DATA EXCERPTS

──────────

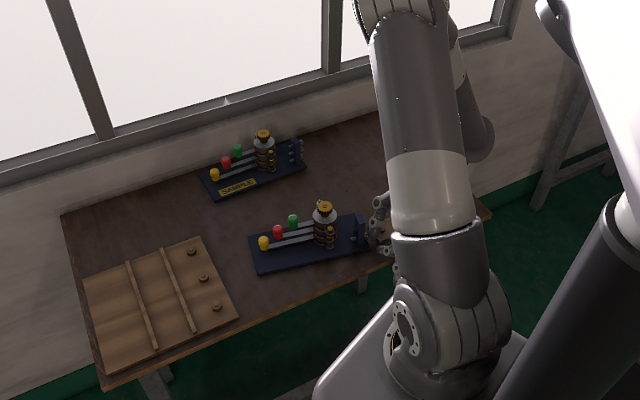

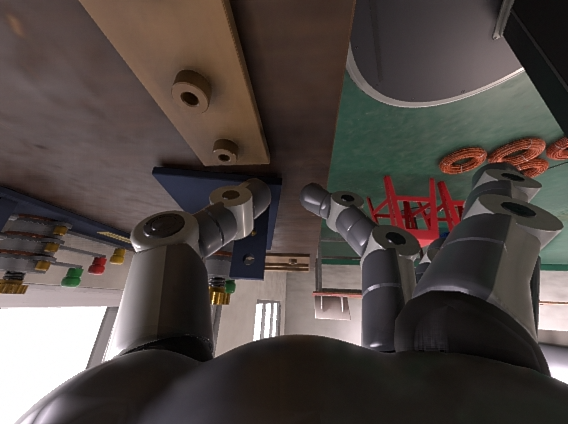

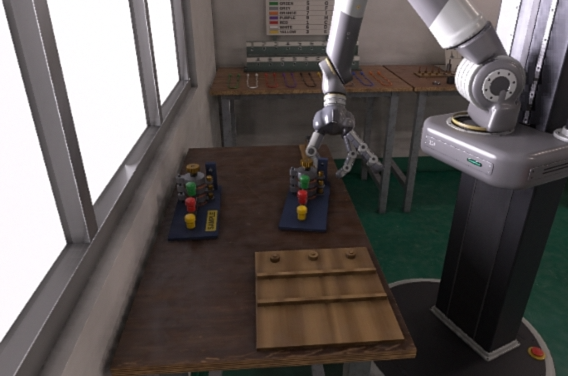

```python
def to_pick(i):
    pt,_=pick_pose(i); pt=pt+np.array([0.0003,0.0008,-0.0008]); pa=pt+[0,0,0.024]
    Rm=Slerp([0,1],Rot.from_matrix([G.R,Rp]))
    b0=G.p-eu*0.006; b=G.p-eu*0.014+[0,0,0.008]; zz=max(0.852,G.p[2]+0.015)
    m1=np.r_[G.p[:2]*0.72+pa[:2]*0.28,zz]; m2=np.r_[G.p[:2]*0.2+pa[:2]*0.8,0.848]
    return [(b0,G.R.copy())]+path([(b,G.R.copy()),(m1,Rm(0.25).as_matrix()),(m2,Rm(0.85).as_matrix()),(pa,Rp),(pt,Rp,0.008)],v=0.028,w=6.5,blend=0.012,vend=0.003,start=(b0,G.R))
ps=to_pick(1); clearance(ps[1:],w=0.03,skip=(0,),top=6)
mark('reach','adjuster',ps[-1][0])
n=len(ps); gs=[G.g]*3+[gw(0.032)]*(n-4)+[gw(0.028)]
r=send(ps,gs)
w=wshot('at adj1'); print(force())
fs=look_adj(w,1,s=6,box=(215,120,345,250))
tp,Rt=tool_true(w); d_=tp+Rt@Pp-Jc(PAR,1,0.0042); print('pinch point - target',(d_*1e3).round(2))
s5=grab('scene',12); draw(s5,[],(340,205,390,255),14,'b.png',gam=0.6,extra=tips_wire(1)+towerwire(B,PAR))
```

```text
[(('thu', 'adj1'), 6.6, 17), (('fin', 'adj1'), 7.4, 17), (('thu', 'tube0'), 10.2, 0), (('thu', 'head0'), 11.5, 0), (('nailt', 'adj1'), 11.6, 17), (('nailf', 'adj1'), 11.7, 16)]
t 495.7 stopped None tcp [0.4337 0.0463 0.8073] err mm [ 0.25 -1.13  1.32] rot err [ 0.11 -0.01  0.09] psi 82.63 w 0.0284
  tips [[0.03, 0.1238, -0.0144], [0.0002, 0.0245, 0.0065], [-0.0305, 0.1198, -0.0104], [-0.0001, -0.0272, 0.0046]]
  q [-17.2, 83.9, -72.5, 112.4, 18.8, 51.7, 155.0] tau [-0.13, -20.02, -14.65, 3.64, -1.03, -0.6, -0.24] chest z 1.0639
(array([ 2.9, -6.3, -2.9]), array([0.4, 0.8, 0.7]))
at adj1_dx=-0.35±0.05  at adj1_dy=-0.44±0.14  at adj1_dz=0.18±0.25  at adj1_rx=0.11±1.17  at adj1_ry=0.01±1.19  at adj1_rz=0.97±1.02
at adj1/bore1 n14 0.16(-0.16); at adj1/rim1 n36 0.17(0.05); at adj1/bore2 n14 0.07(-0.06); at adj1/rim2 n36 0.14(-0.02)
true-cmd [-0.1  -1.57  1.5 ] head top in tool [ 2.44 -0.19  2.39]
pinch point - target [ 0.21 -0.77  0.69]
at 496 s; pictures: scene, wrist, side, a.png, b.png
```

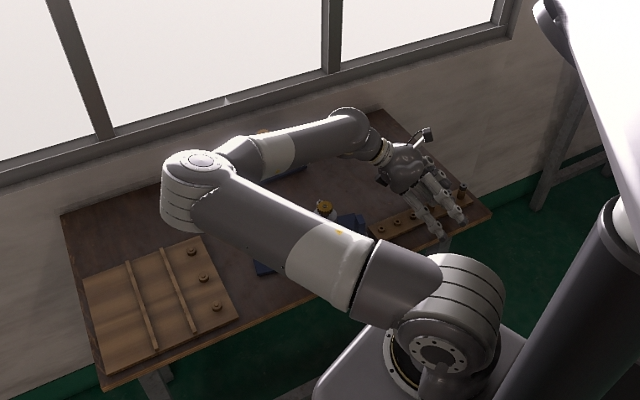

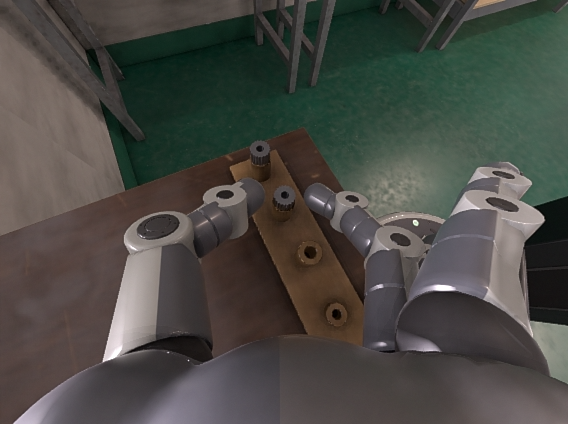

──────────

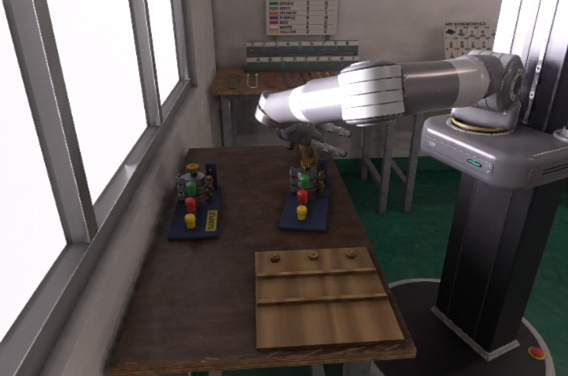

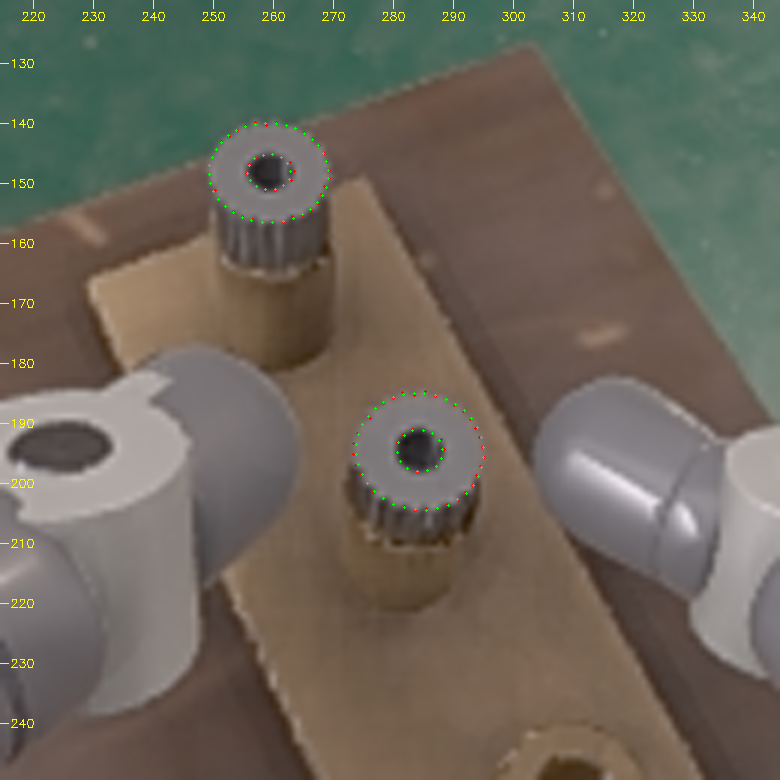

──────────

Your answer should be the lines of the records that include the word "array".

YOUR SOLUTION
    pt,_=pick_pose(i); pt=pt+np.array([0.0003,0.0008,-0.0008]); pa=pt+[0,0,0.024]
(array([ 2.9, -6.3, -2.9]), array([0.4, 0.8, 0.7]))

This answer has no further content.